Update on Clive Wearing: amnesia, a love story
Some of you may recall a post I wrote in 2005 about Clive Wearing, the man with such profound memory loss that he lived in a single repeating and ever-changing present moment disconnected from those that had gone before.
To refresh your memory (or if you’ve never heard of Wearing in the first place) I strongly urge you to read it. Wearing’s story is both fascinating and profound—in human, spiritual, emotional, and scientific terms. You may also want to view some YouTube videos based on a documentary about Wearing and his devoted wife.
I have recently been reading the book Musicophilia by neurologist/author Oliver Sacks, in the expanded 2008 edition, which offers an update on Clive’s plight. It shows that, even over twenty years after the brain insult that in 1985 robbed him of so much of what we consider ordinary human life and thought, things can still change (at least slightly) for the better.
One of the aspects of Wearing’s story I did not emphasize much in my earlier post was the fact that his condition changed over time. Initially very frightened—in fact, terrified—because he realized something was deeply amiss but could not understand what it was, he later became profoundly depressed.

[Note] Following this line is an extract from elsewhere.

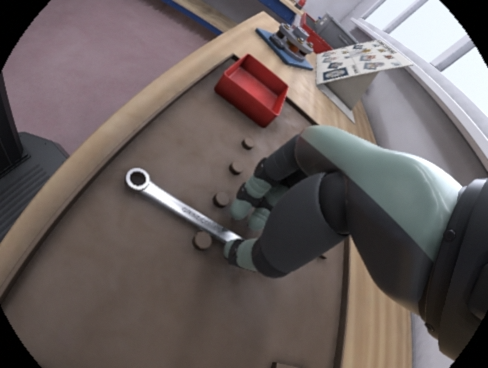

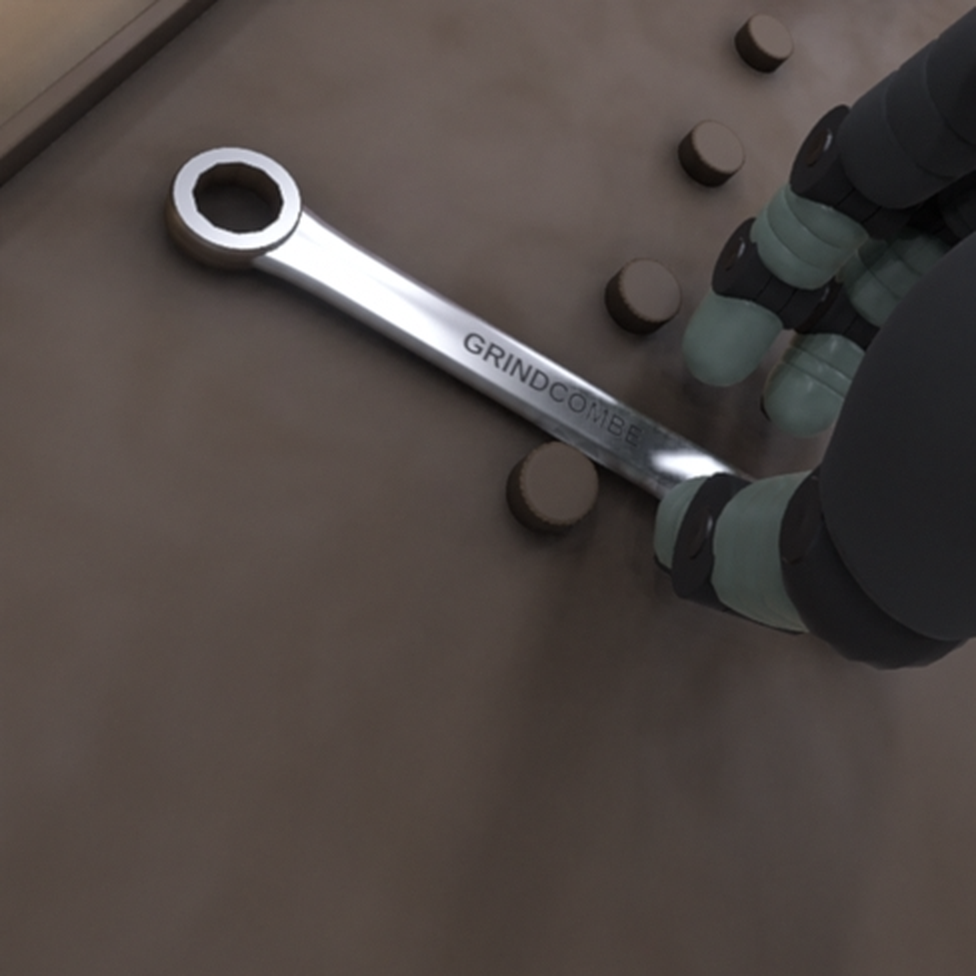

These states lasted for months and even years, but ultimately, new learning on an emotional level (or some sort of global cognitive level) seemed to kick in, and he achieved a certain equanimity and even joie de vivre (many of the YouTube tapes from the original documentary come from a time before this happier period).
Wearing was able to draw on several strengths: the stability of a newer and more home-like residence; the love he felt towards and received from his wife; the continuing place of music in his life; and his formidable intellect and sense of humor, which gave him increasing ability to converse and interact, albeit in limited and somewhat repetitive ways.
Recently, however, he seems to have actually regained a small ability to put down new memories. This is astounding after all these years. Sacks reports that in the spring of 2008 he received a note from Wearing’s wife Deborah that stated:
Clive continues to surprise us. Recently he looked at my mobile phone and asked, “Does it take pictures?”…Earlier this month I’d been with Clive, then went outside for about ten minutes. I rang the doorbell to get back in and Clive opened the door with the care assistant who had been with him the whole time. Clive said, “Welcome back!,” perfectly aware that I’d been there previously. His care assistant commented on this change. The staff also told me how one day a care assistant had lost her lighter. Ten or fifteen minutes after hearing this, Clive came up to the same lady and gave her the lost lighter, saying, “Is this your lighter?” The staff could find no explanation for his remembering who had lost the lighter or that she had lost the lighter…
It may not seem like much. But for a man who initially was reduced to saying over and over things such as this—“I haven’t heard anything, seen anything, touched anything, smelled anything. It’s like being dead”—or crying inconsolably for months on end, or greeting his wife each time he saw her as though they had been separated for a lengthy and almost unendurable period, it is quite an achievement; a testament to the plasticity of the human brain, the mystery of healing, and the power of love.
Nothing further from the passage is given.